To the editor and my fellow residents of Hopewell Borough:
As most of you know by now there will not be a question on the November ballot, but it does not stop there.
We are going to demand a public meeting to let this council to stop making plans for a new building. We were told nothing about having this meeting prior to having a question on the ballot. In fact at the meeting about St. Michael’s it was brought up and the mayor said publicly it was not necessary.
Now if he said this where do you go from there? As you know it was a packed house that night.
I ask everyone who takes the time to read this to call everyone on council and Mayor George Padgett (466-9298). Council: Tom Dallessio (466-3603), Alice Huston (466-2013), David Knights (466-4425), David Mackie (466-1577), David Nettles (466-4623) and Henry Wittman (466-9302). All these phone numbers are public on the Guide to Municipal Services available to everyone at the Borough Hall. Tell them how you feel.
The next meeting will be Oct. 1 at 7:30 p.m. Show your support. They all can be remembered when they are running for re-election.
Sue Silvestri, Hopewell
‘Poor public policy implemented in grossly inept manner’
To the editor:
The recent escape from Mercer County Correctional Center and the subsequent manhunt reveal just how ill-equipped the former workhouse is to house violent criminals and how hollow were the assurances offered regarding the safety of the facility.
The community alert system was exposed as a joke some residents were not notified and those who did get that chilling message at 2 a.m. discovered later that the calls were largely meaningless due to the extraordinary time that had elapsed.
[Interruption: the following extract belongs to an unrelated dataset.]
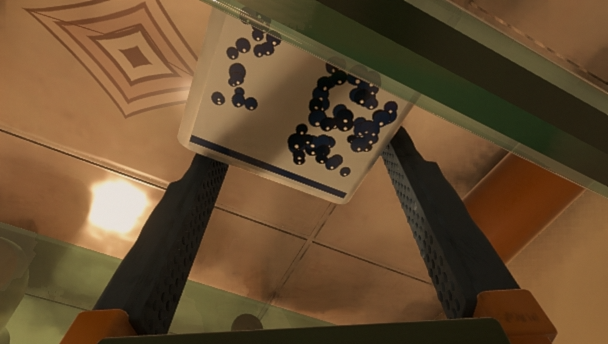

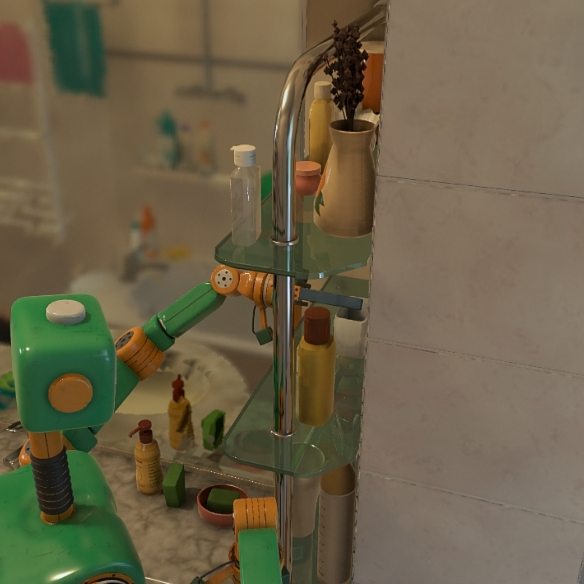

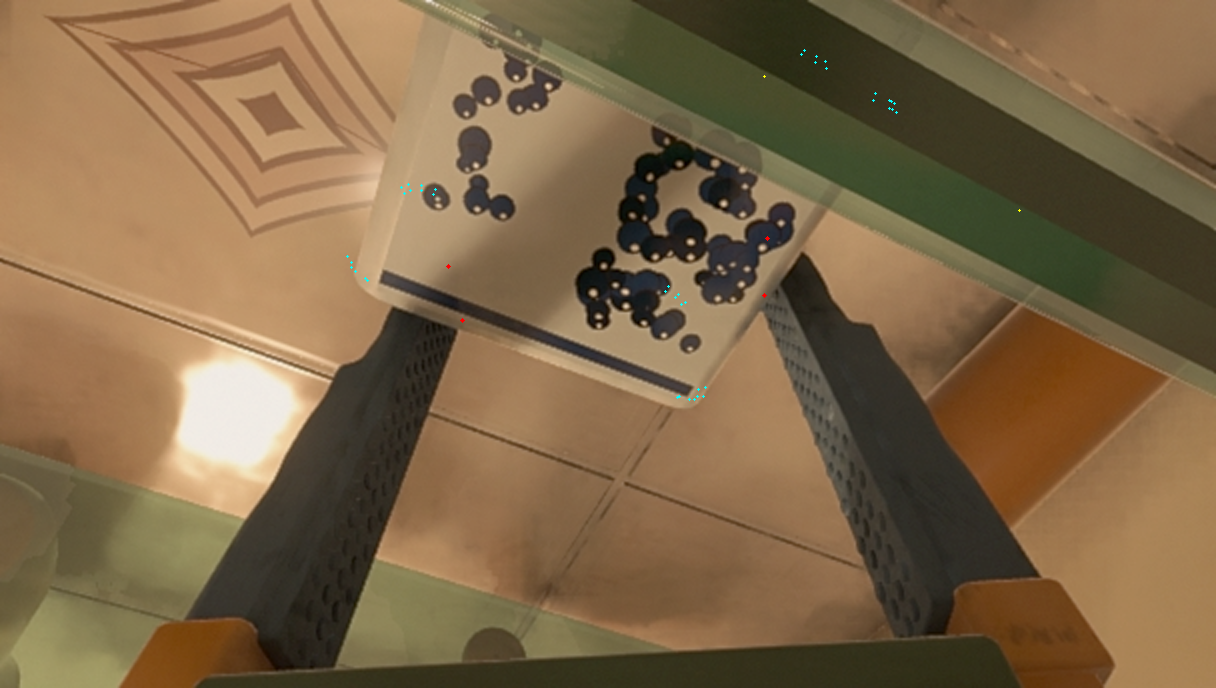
The authorities have remained mum about what happened for obvious reasons. If not for the free press we might never know what a farce had occurred.
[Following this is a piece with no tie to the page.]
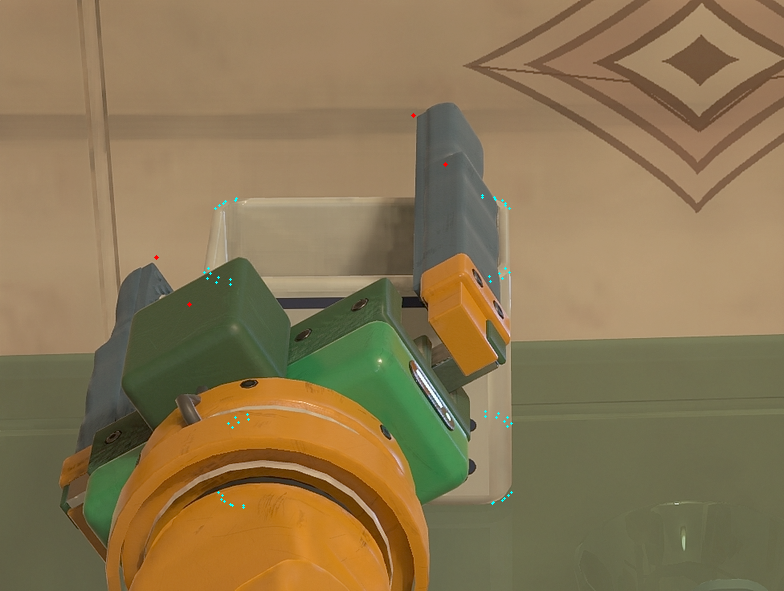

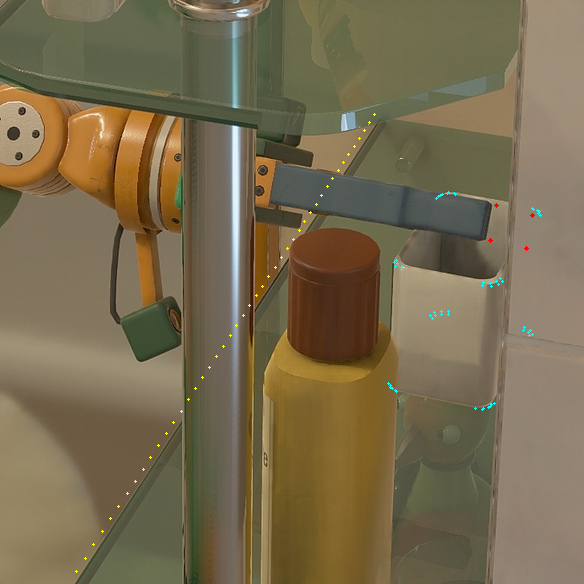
Those who insisted that it was an ill-conceived scheme to close one facility and create a maximum security prison in a once-quiet corner of Hopewell Township appear now to be quite correct. The scheme, hatched by our county executive, Robert D. Prunetti, was carried out in secrecy without consultation with Township residents or officials, without any meaningful study, and certainly without good judgment or common sense. Several years ago, a county effort to add yet more prisoners was wisely thwarted by a majority of the Township Committee.
As a neighbor remarked to us last week, "The escapee seems to be much smarter than the people in charge." The administration will no doubt blame an underpaid guard for a lapse in security. However, the responsibility lies with those who created this mess.
The questions of how and where we house our violent prisoners must be revisited. This is poor public policy that has been implemented in a grossly inept manner.
Alexander Greenwood, Kathryn Federici Greenwood, Titusville
‘Political expediency over public safety’
To the editor:
While it is a relief to know that the convicted killer who slipped away from the Mercer County Corrections Center on Aug. 30 is now securely behind bars in a state facility, it is not very reassuring to be told by County Executive Robert Prunetti that security protocols at the center are more than adequate. Obviously, there was some very serious bumbling at the prison that morning that could not have been compensated for by all the razor wire in the world.
What good are the procedures in the manual if people are inadequately trained to follow them, if supervision from the top is lax, if overcrowding taxes the corrections personnel, or if the facility itself is pressed to its limits?
It has been three years now since the county closed the Detention Center in Trenton and, without so much as a courtesy call to the host community, moved maximum security prisoners to Hopewell Township. Township officials, both Republican and Democrat, have repeatedly objected to the move and demanded full accountability. Their efforts to establish an open dialog with the county executive on prison matters have been met consistently with hostility and contempt. Mr. Prunetti has been invited to attend township meetings to discuss the prison with the public, but stated that he would do so only with the condition that all questions be submitted in advance in writing.
It is no comfort to know that political expediency takes priority over public safety. In the fall of 1999, in a flimsy attempt to deflect criticism and snatch a political opportunity, Mr. Prunetti arranged an intimate meeting at the Titusville home of Republican Chairman Bill Cane to discuss prison issues with a handful of residents. This was hardly a public venue. It was no coincidence that the meeting, which was followed by a press release, was held in the midst of a rancorous and highly visible campaign for two positions on the Hopewell Township Committee. The outcome of that meeting was creation a "Citizens Advisory Committee." Among the appointees was none other than one of the Republican candidates in that election. Patrick Cane, a candidate in this year’s race, has stated that he was present at that meeting. Perhaps he would like to offer the beleaguered neighbors of the Corrections Center an update on the "Advisory Committee’s" activities and accomplishments over the past two years.
Throughout the disclosure of the shocking circumstances surrounding the escape, the posture of county officials has been simply defensive and condescending. It would have been so much better to say, "We are sorry for putting you through this." The most intelligent move and the most considerate comment so far has come from Hopewell Township Police Lt. George Meyer, who apologized for frightening residents when it was clear that the danger was long gone. If ever a person was pressed between a rock and a hard place it was this officer, who had to choose between common sense and an order from the prison warden to sound a ridiculously belated alarm. It is unfortunate that he was forced to choose the latter.